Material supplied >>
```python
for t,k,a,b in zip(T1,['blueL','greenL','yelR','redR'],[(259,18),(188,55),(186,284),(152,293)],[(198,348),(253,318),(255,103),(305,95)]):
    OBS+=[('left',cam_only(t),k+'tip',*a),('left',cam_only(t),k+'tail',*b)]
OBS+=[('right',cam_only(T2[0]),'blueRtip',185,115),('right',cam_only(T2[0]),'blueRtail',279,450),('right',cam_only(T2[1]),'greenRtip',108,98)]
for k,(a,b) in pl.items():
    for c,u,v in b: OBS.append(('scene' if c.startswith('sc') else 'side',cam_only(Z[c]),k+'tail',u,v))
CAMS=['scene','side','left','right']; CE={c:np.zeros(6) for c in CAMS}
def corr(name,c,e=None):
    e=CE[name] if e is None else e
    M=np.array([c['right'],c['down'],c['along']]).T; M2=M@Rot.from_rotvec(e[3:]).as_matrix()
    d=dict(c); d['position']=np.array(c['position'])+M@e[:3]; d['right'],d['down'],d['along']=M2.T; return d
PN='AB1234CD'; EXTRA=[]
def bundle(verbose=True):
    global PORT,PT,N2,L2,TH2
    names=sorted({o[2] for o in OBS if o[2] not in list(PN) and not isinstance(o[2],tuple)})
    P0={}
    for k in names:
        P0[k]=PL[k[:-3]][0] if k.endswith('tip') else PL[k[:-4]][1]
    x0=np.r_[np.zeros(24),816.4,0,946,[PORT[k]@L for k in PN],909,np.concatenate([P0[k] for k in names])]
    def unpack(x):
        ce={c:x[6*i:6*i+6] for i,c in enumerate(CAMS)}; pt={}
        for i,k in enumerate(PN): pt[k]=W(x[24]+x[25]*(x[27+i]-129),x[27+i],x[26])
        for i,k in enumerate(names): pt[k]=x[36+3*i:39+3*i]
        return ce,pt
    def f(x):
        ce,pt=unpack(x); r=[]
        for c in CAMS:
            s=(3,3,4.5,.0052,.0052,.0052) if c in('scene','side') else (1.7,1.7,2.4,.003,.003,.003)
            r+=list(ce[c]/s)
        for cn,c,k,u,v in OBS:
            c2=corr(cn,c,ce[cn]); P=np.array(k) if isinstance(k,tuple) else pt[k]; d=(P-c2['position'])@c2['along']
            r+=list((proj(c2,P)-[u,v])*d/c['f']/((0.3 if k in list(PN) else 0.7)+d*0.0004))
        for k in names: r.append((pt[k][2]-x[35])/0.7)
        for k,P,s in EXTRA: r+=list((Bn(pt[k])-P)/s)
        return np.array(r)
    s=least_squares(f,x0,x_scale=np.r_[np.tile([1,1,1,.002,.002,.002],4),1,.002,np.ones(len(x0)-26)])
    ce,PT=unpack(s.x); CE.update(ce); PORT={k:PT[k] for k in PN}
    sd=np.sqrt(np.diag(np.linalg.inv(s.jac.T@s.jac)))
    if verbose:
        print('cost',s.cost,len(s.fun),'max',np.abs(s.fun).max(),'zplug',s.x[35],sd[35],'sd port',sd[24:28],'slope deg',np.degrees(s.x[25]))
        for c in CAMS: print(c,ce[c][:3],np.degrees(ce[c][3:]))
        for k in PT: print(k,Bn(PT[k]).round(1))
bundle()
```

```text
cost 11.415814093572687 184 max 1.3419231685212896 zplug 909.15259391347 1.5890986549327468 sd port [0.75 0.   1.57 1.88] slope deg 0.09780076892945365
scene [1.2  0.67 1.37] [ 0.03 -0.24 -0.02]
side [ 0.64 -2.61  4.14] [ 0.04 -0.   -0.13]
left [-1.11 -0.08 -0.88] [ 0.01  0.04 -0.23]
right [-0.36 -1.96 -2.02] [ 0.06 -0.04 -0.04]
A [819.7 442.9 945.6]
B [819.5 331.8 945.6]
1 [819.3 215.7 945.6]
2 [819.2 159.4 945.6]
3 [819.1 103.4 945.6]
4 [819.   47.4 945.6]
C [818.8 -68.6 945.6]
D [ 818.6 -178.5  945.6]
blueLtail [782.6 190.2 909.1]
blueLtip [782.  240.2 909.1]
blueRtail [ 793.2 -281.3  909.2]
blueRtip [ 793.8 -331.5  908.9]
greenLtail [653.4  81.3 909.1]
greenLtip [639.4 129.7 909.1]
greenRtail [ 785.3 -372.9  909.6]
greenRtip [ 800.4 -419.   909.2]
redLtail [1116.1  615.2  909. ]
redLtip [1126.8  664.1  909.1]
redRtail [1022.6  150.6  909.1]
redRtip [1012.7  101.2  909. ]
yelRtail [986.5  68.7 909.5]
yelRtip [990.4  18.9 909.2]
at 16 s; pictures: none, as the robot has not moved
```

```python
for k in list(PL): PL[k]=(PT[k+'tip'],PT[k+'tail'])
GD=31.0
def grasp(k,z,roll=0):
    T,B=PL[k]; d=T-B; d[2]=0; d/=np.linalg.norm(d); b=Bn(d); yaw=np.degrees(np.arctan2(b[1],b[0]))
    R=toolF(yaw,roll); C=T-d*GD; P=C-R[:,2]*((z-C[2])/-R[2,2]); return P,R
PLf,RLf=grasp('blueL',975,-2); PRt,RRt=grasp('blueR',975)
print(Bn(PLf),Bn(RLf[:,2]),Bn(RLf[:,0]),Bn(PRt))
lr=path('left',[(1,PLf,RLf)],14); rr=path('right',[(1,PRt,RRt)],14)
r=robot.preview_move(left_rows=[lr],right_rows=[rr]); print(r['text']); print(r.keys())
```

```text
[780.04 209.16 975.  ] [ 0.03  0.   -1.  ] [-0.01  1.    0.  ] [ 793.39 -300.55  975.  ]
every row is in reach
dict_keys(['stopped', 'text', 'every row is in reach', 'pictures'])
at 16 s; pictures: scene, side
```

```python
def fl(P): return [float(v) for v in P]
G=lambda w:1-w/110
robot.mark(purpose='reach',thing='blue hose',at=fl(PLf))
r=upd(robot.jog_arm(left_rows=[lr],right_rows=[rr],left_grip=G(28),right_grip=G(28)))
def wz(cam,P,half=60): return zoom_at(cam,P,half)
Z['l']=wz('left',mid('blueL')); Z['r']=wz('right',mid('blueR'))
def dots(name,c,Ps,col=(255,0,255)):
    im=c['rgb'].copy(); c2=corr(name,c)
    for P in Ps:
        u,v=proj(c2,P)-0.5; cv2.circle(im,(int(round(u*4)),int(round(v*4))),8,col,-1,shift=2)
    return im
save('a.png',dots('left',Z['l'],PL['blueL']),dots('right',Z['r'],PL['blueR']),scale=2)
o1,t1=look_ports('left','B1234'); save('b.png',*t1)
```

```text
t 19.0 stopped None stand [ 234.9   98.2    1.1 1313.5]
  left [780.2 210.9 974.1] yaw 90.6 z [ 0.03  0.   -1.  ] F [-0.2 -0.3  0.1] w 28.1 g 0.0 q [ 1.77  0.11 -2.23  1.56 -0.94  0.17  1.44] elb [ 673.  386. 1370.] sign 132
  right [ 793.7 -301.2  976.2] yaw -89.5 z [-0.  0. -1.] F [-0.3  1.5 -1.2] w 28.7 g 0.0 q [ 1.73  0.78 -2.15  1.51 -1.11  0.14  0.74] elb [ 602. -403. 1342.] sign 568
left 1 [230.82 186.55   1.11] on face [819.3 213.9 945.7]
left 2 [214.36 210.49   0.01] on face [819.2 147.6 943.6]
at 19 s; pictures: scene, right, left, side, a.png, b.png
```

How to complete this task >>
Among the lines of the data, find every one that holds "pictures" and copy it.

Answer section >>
at 16 s; pictures: none, as the robot has not moved
dict_keys(['stopped', 'text', 'every row is in reach', 'pictures'])
at 16 s; pictures: scene, side
at 19 s; pictures: scene, right, left, side, a.png, b.png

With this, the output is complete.